Rspamd is an advanced spam filtering system that allows evaluation of messages by a number of rules including regular expressions, statistical analysis and custom services such as URL black lists. Each message is analysed by Rspamd and given a spam score.

According to this spam score and the user's settings, Rspamd recommends an action for the MTA to apply to the message, for example, to pass, reject or add a header. Rspamd is designed to process hundreds of messages per second simultaneously, and provides a number of useful features.

You can watch the following introduction video from FOSDEM-2016 where I describe the main features of Rspamd and explain why Rspamd is so fast.

Rspamd is packaged for the major Linux distributions, and is also available via FreeBSD ports, NetBSD pkgsrc and OpenBSD ports.

Spam filtering features

The Rspamd distribution contains a number of mail processing features, including such techniques as:

  • Regular expressions filtering - allows basic processing of messages, their textual parts, MIME headers and SMTP data received by MTA against a set of expressions that includes both normal regular expressions and message processing functions. Rspamd expressions are a powerful tool that allows to filter messages based on some pre-defined rules. This feature is similar to regular expressions in the SpamAssassin spam filter.

  • SPF module that allows to validate a message's sender against the policy defined in the DNS record of sender's domain. You can read about SPF policies here. A number of mail systems include SPF support, such as Gmail or Yahoo Mail.

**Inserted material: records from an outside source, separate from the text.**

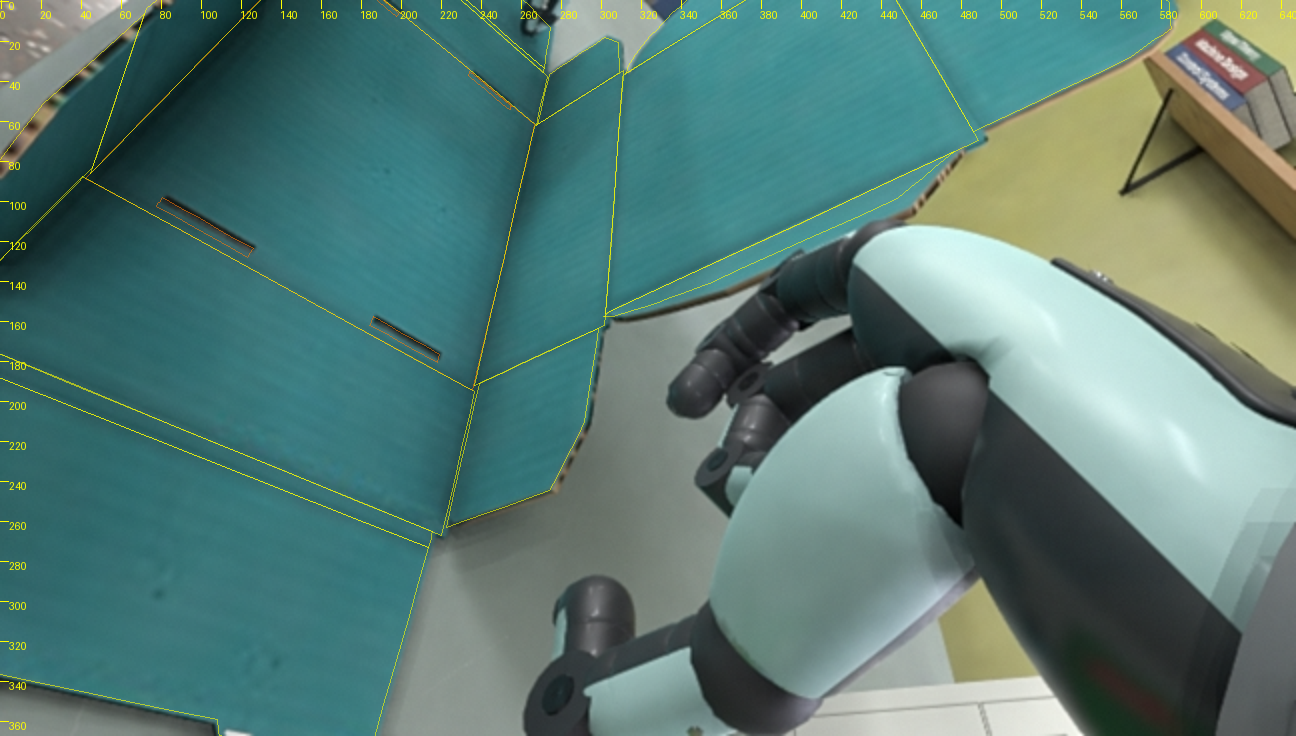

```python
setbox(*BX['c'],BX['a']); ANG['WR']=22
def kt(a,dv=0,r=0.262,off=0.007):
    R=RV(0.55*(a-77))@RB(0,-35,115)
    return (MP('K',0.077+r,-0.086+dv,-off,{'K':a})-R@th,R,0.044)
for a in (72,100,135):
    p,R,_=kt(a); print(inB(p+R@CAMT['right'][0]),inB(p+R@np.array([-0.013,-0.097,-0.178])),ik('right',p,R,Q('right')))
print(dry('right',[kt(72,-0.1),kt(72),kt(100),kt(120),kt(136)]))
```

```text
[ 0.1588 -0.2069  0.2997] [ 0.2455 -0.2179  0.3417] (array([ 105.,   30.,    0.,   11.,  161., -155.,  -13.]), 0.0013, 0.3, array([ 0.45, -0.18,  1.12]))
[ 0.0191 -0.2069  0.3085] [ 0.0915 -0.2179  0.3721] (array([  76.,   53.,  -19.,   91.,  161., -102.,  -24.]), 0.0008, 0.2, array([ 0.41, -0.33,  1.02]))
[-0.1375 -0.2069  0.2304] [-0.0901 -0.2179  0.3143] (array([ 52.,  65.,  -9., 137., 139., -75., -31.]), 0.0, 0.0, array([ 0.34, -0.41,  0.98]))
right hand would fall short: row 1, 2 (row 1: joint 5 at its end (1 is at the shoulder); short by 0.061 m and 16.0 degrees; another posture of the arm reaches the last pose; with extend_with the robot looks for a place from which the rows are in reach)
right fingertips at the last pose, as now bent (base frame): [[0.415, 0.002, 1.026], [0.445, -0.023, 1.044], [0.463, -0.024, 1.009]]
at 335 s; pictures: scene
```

  • DKIM module validates a message’s cryptographic signature against a public key placed in the DNS record of sender's domain. Like SPF, this technique is widely spread and allows to validate that a message is sent from that specific domain.

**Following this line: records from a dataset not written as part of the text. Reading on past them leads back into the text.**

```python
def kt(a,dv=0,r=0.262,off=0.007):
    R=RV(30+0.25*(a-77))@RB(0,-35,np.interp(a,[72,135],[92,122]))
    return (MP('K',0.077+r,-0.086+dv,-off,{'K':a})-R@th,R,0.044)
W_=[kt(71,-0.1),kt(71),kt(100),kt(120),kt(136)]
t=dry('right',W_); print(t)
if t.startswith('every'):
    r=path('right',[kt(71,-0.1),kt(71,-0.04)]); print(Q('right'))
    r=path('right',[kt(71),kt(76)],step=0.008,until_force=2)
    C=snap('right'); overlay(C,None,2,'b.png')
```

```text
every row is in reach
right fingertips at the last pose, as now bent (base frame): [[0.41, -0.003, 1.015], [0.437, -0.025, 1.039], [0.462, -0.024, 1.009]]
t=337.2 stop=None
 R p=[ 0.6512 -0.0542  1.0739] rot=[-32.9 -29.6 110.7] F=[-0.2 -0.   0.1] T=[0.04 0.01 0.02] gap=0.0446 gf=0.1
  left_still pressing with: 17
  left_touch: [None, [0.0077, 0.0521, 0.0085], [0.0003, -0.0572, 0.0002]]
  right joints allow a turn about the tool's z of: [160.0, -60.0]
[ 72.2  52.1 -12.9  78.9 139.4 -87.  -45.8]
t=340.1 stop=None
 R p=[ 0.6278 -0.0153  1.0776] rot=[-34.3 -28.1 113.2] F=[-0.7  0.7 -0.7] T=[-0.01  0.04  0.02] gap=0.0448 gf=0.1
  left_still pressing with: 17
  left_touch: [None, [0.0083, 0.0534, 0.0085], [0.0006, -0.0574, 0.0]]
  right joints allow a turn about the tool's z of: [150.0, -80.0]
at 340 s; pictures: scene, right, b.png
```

  • DNS black lists allows to estimate reputation of sender's IP address or network. Rspamd uses a number of DNS lists including such lists as SORBS or Spamhaus. However, Rspamd doesn't trust any specific DNS list and instead uses a conjunction of estimations that allows to avoid mistakes and false positives. Rspamd also uses positive and grey DNS lists for checking for trusted senders.

  • URL black lists are rather similar to DNS black lists but use URLs in a message to make an estimation of the sender's reputation. This technique is very useful for finding malicious or phished domains and filter E-mail that contains them.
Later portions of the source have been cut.